Il Cinema Ritrovato’s New Frontiers
After all these years, have we Rediscovered Cinema?
The answer is obvious: we’re still searching! The 2024 edition makes this abundantly clear, with sections such as Dark Heimat, which explores a genre usually considered minor but which actually contains the ghosts and the unspoken of post-Nazi Germany and Austria, Cinemalibero, and The Colours of Small Gauge Cinema, in which each film is a celebration, a surprise, the return of vanished works which, thanks to our festival, now begin a new life.
So much has been achieved, but there is so much more to be done, as Leonor Areal’s documentary-essay Onde està o Pessoa? demonstrates clearly. For 63 minutes, it explores, investigates and analyses shot-by-shot a film made one Sunday afternoon in Lisbon in 1913, looking for the great Fernando
Pessoa. It is like following an inquest; as we observe the images, it is as if we were there, among a group of intellectuals and artists. Suddenly, an anonymous image becomes eloquent and helps us to understand a historical moment, a decade, perhaps even a century. Finally, we are no longer looking, but seeing!

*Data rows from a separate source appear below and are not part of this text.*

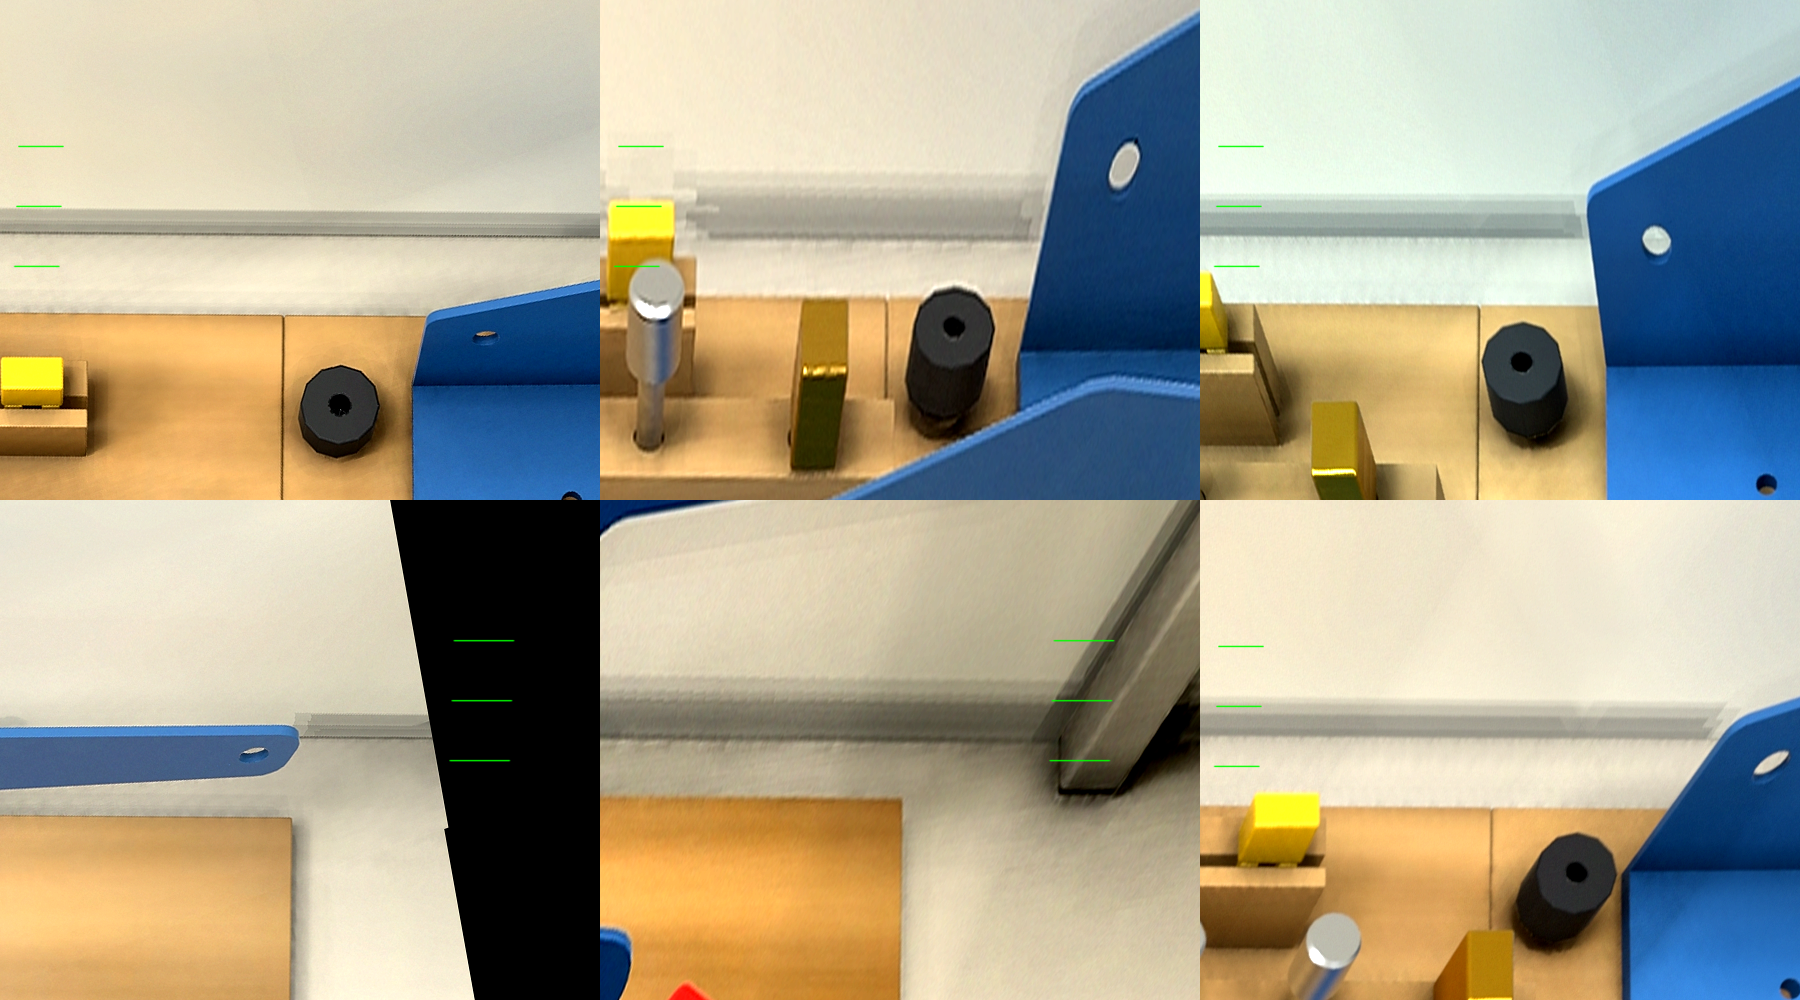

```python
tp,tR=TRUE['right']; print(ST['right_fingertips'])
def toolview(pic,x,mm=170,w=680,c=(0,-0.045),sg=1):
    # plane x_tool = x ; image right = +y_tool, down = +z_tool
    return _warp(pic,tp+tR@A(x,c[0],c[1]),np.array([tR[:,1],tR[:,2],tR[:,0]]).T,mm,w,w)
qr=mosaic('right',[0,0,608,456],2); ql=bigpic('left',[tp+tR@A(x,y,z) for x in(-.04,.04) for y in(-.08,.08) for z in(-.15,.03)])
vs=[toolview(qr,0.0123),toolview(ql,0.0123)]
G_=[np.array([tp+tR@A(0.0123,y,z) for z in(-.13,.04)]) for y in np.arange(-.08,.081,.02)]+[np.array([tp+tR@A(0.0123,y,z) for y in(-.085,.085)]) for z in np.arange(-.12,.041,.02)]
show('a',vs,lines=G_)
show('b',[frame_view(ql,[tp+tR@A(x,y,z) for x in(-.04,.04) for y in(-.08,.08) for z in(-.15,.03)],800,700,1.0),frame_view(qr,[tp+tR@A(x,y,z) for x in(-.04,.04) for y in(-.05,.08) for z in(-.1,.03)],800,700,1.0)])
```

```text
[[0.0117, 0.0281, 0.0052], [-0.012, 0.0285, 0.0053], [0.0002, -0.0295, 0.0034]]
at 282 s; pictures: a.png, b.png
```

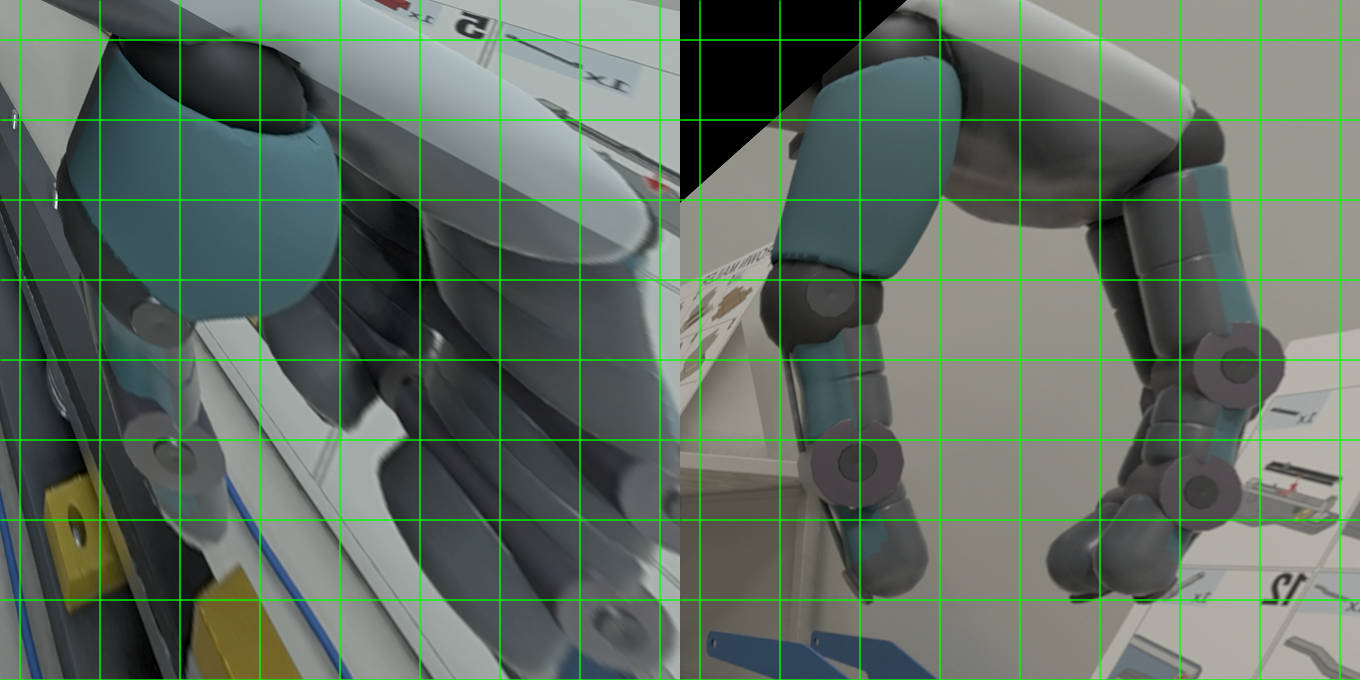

The two historical sections Century of Cinema and One Hundred Years Ago are not only like a travel agent who organises trips into the past, but also two research laboratories rich in new discoveries, an example of how you can work on materials conserved by – and continually being found in – archives. This is the case of the rediscovery of films shot by two Jesuits who, between
September 1903 and April 1904, took photographs and filmed in Egypt, Palestine and Lebanon the places and people of the Bible. It is invaluable material documenting a land that today is riven by apparently never-ending war.
And so, alongside works by established masters, in the Festival’s section Documents and Documentaries we learn that the only cameraman who managed to film the Japanese attack on Pearl Harbor in 1941 was Alfred Dillimtash Brick, who in 1924 was part of the Fox newsreel New York team who started filming the Looney Lens series. Or we can see rare images of events from 100 years ago: Lenin’s funeral, news of the kidnapping and assassination of Giacomo Matteotti by Fascists, rare moving images of one of the most important classical ballerinas, Anna Pavlova, or… the inauguration of the Paris Olympics!
Perhaps the images with which we should start are contained in a documentary with a rather nondescript title, The Bus. They were shot by the activist Haskell Wexler, who went on to a glorious future as a director of photography (winning two Oscars); here he provides a platform to a group of anonymous citizens who, in August 1963, decided to cross the US to ask for equality and human rights for African Americans. We do not see the camera, just as we never see it in the documentaries of Lionel Rogosin; but we can never forget that which it allows us to see.